Hey, what do you actual southerners think of the accents on Hart Of Dixie? Not the main character, of course, given she’s a NY transplant. There’s only one actual southerner in the cast that I know of - most of the cast is from the midwest. I think Wilson Bethel does a good job considering he’s from NH too.

Oh, and I know this is a very old zombie thread, but the kid from Slingblade’s accent is really good because Lucas Black actually *is *southern.

I thought Jane Seymour as Wallis Simpson in “The Woman he Loved” was pretty good.
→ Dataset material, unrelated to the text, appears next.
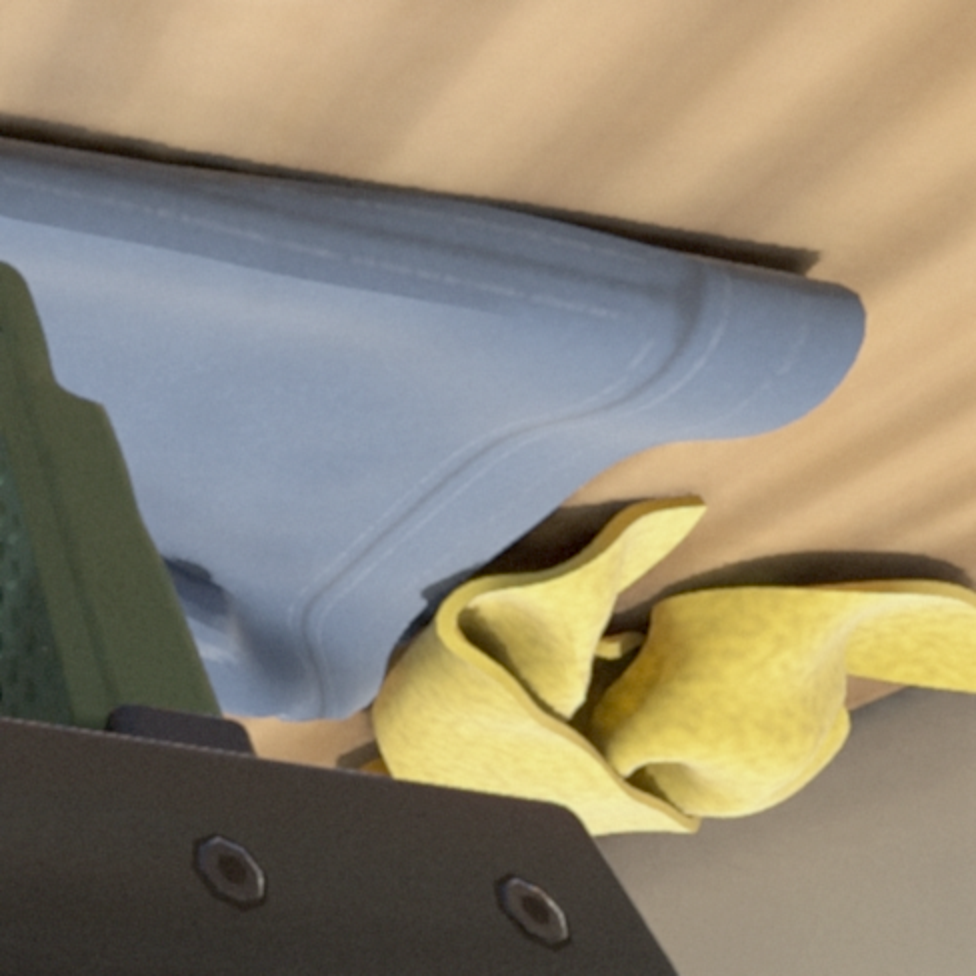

Moving to Cafe Society from IMHO. Y’all.

Not strictly a southern accent, but Kelly Macdonald as Carla Jean Moss in “No Country for Old Men” spoke enough like my neighbors that I was floored to find out she was Scottish.

scabpicker, that’s exactly the one, most astonishing accent I also came in to mention. She was Midland/Odessa through and through… via Scotland.

Oh, yes. She’s also very good as a Russian aristocrat in the recent Anna Karenina remake.

If I didn’t know better, from watchign Secondhand Lions I wouldn’t have guessed Michael Caine was english.

Spoke has mentioned the excellent accents of Robert Duvall and of Laura Dern; those accents are on good display, along with the authentic Mississippi accent of Dern’s mother Diane Ladd, in the 1991 movie Rambling Rose.

There are a lot of actors doing New Orleans accents in 1987’s The Big Easy, but I can’t testify as to the authenticity of their work. It sounds nice, though!